JOURNEE INTERNATIONALE DE LA FEMME : POUR UNE MEILLEURE PRISE EN COMPTE DES DROITS DE LA FEMME EN MILIEU CARCERAL

Dakar, 8 mars 2014 – A l’occasion de la journée internationale de la Femme, l’Association des Juristes Sénégalaises (AJS), l’Observateur National des Lieux de privation de liberté (ONLPL) et l’Association des Femmes Médecins, en partenariat avec le Haut-Commissariat des Nations Unies aux droits de l’homme (HCDH) et le soutien financier de l’Ambassade de Grande-Bretagne ont visité la maison d’arrêt de Liberté VI pour y rencontrer les femmes détenues.

Lors de cette visite, des consultations juridiques, médicales et d’assistances sociales gratuites ont été offertes aux détenues. Maguette Dieng, une juriste de l’AJS a rencontré plusieurs femmes détenues. « La situation de ces femmes est parfois dramatique » explique-t-elle. « J’ai discuté avec une femme qui est ici depuis 3 ans sans avoir encore été jugée. Et ce n’était malheureusement pas un cas isolé ». D’autres cas ont retenu son attention : « Il s’agit des cas d’infanticide qui sont très nombreux ici. La plupart du temps, ce sont des femmes issues de milieu défavorisé et qui se sont retrouvées enceintes, parfois à la suite de viol ou d’inceste. Devant l’impossibilité de garder l’enfant, elles ont commis un acte que la justice a sanctionné de peine allant jusqu’à 10 ans de détention. »

de gauche  à droite : Thieyacine Sall, Andrea Ori,  Fatou Kiné Camara, Minielle Baro

de gauche à droite : Thieyacine Sall, Andrea Ori, Fatou Kiné Camara, Minielle Baro

Plusieurs situations ont été dénoncées par Fatou Kine Camara, Présidente de l’AJS : « Nous insistons vraiment pour que la justice se prononce dans un délai raisonnable sur les cas de détention préventive. Il n’est pas acceptable que ces femmes restent enfermées sans avoir été jugées. Nous allons d’ailleurs les accompagner en leur fournissant un avocat qui se chargera du suivi de la procédure. »

Aissatou Cisse, Ministre Conseiller du Président a également participé à la visite. Elle a regretté que les personnes vivant avec un handicap ne soient pas mieux prises en compte. « J’ai vu une déficiente intellectuelle qui n’a clairement pas sa place dans cette prison. »
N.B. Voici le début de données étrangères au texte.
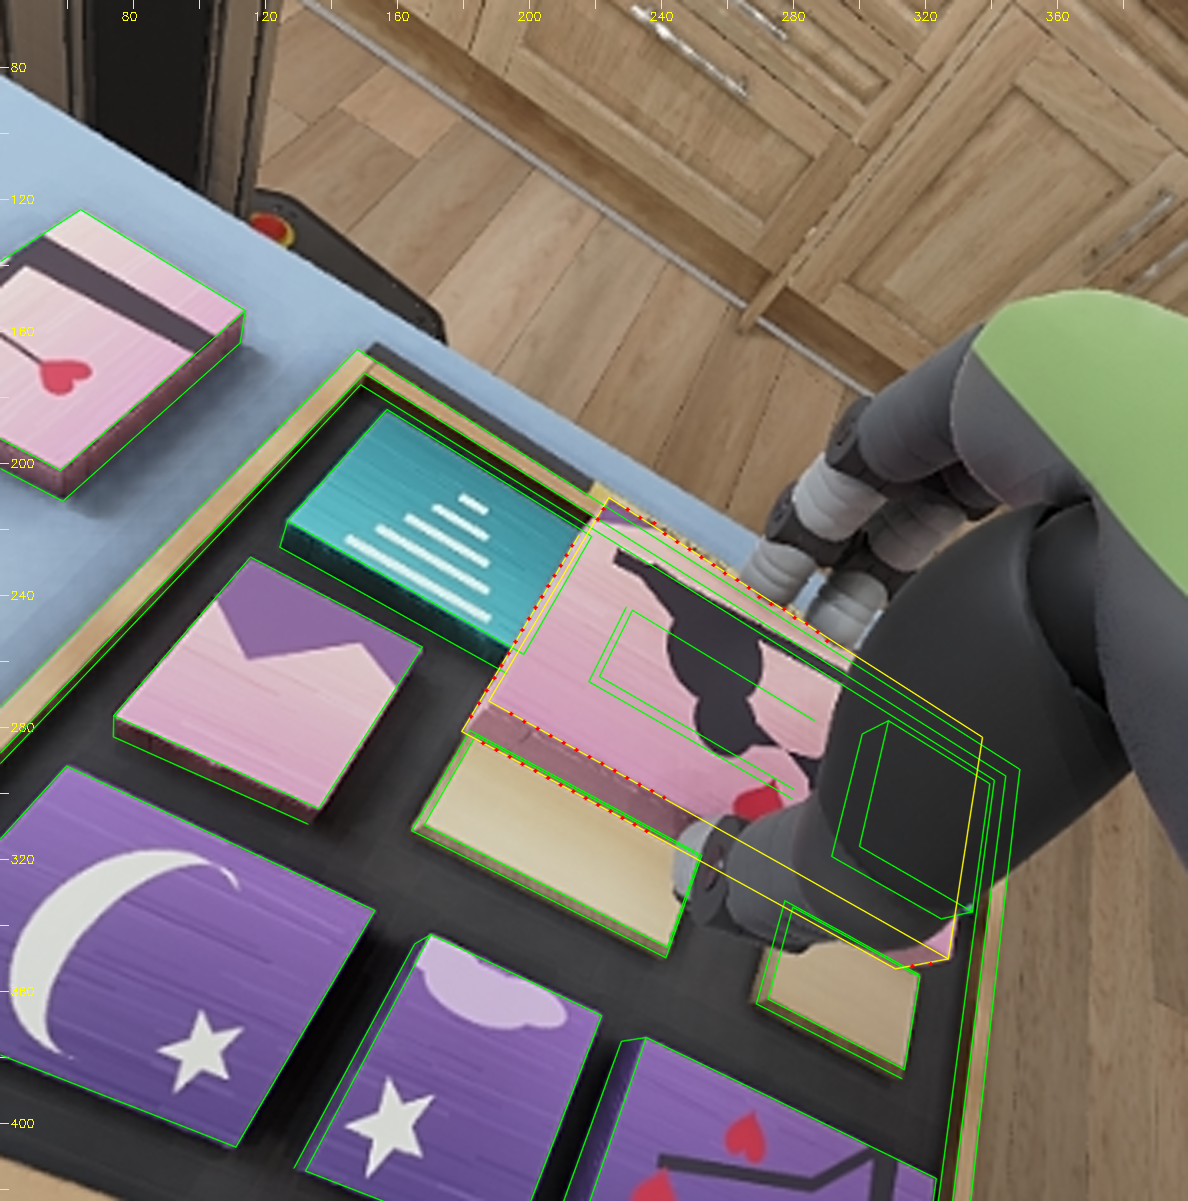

Pour le Représentant régional pour l’Afrique de l’Ouest du Haut-Commissariat des Nations Unies aux droits de l’homme, Andrea Ori, ces consultations s’inscrivent dans la promotion du respect des droits fondamentaux, et notamment de la présomption d’innocence. « Notre rôle est d’accompagner la société civile et l’équipe de l’Observateur afin de les aider à veiller au respect de la dignité humaine dans les prisons, mais la journée internationale de la femme est l’occasion d’insister sur le droit à l’égalité des femmes dans l’accès à la justice. Il ne peut y avoir de discrimination dans le système judiciaire, alors même qu’il est censé protéger les droits fondamentaux de tous. »

Dans les prochaines semaines, d’autres prisons pour femmes seront visitées, notamment à Rufisque, à Thiès et à Kaolack. L’objectif est de produire un rapport sur la situation des femmes en milieu carcéral au Sénégal à l’intention des autorités étatiques et des différents acteurs pour informer et sensibiliser davantage sur la situation de ces femmes.

Ce rapport s’inscrira dans la continuité des travaux de l’Observateur National des Lieux de privation de liberté, Boubou Tall, dont la mission principale est la surveillance des droits humains et l’éradication de la torture dans tous les lieux de privation de liberté. Au-delà de ces visites régulières dans les différentes prisons du pays, l’Observateur a été à l’initiative de l’atelier national sur la situation carcérale au Sénégal organisé en décembre 2013 et dont les recommandations viseront  à  améliorer la situation carcérale et notamment à moderniser les établissements pénitentiaires, humaniser l’exécution des peines et favoriser la réinsertion sociale des détenus.